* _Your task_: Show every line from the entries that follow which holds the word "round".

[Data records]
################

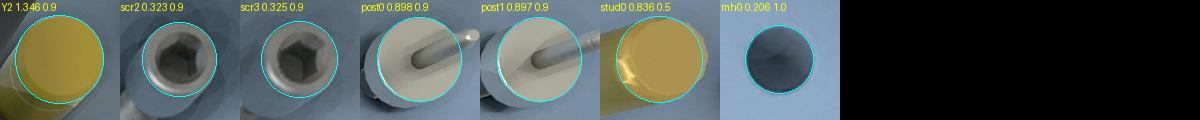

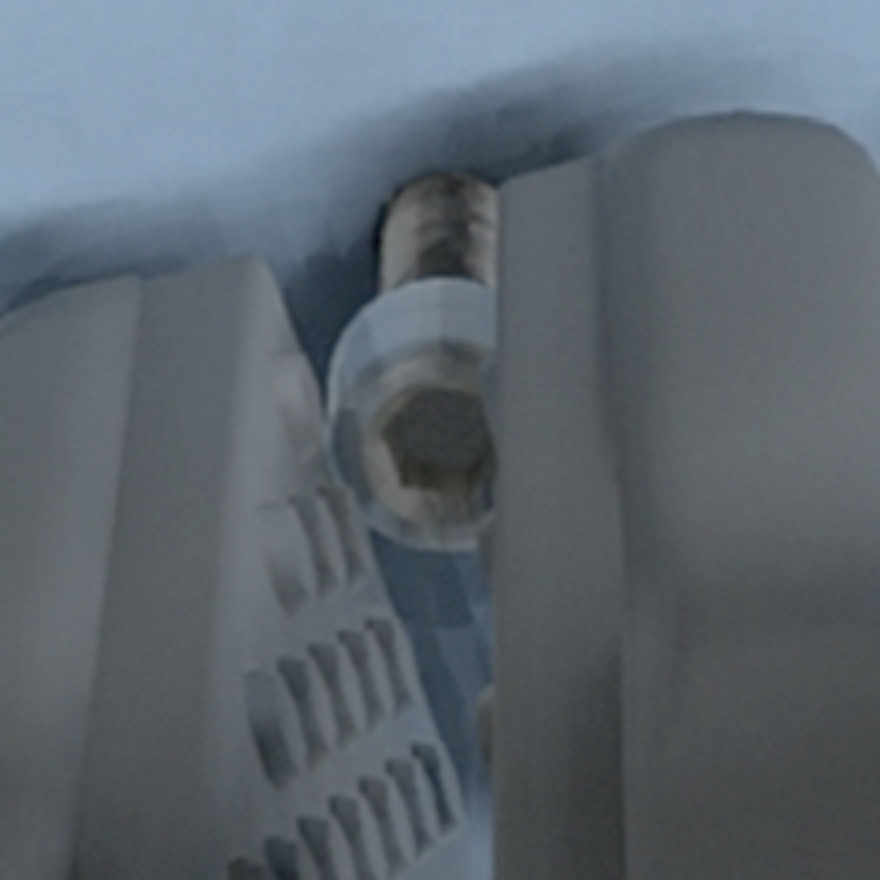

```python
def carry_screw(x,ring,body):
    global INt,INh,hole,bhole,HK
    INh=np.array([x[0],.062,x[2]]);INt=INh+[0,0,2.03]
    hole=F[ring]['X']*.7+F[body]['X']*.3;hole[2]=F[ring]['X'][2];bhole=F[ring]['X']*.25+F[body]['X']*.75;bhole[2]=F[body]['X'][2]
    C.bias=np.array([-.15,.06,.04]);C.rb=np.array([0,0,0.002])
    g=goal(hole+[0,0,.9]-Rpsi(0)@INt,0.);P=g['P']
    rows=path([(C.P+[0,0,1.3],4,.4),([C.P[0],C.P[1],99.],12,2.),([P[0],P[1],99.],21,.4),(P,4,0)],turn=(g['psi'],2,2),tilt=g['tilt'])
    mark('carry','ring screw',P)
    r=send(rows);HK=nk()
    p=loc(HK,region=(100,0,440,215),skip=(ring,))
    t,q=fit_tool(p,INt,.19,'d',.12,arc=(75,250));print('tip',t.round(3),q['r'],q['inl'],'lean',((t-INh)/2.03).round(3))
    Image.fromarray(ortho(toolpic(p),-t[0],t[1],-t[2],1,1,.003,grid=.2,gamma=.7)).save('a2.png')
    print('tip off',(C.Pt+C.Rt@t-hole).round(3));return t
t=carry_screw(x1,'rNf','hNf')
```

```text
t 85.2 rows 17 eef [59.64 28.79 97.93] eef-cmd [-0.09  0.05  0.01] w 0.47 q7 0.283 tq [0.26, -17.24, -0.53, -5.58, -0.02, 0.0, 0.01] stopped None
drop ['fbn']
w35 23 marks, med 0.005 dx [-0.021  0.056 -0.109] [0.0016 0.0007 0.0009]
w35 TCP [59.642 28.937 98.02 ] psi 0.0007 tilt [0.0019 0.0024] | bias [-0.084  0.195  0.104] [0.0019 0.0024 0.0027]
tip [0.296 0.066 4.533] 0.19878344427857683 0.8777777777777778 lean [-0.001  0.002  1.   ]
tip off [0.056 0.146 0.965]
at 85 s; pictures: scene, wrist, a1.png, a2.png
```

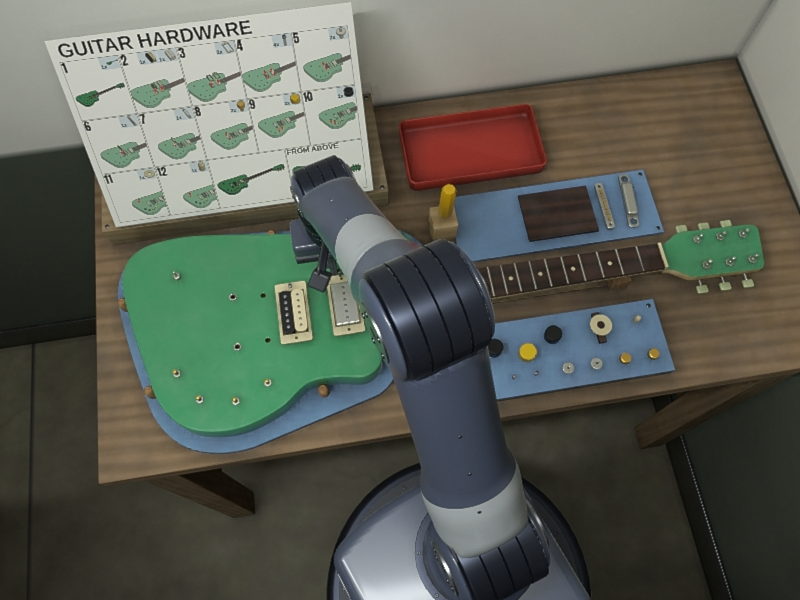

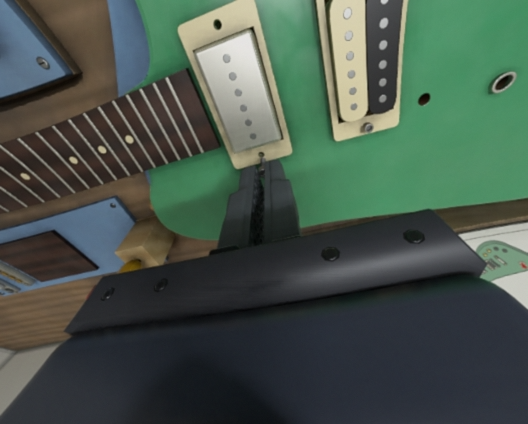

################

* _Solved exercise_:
    t,q=fit_tool(p,INt,.19,'d',.12,arc=(75,250));print('tip',t.round(3),q['r'],q['inl'],'lean',((t-INh)/2.03).round(3))
    print('tip off',(C.Pt+C.Rt@t-hole).round(3));return t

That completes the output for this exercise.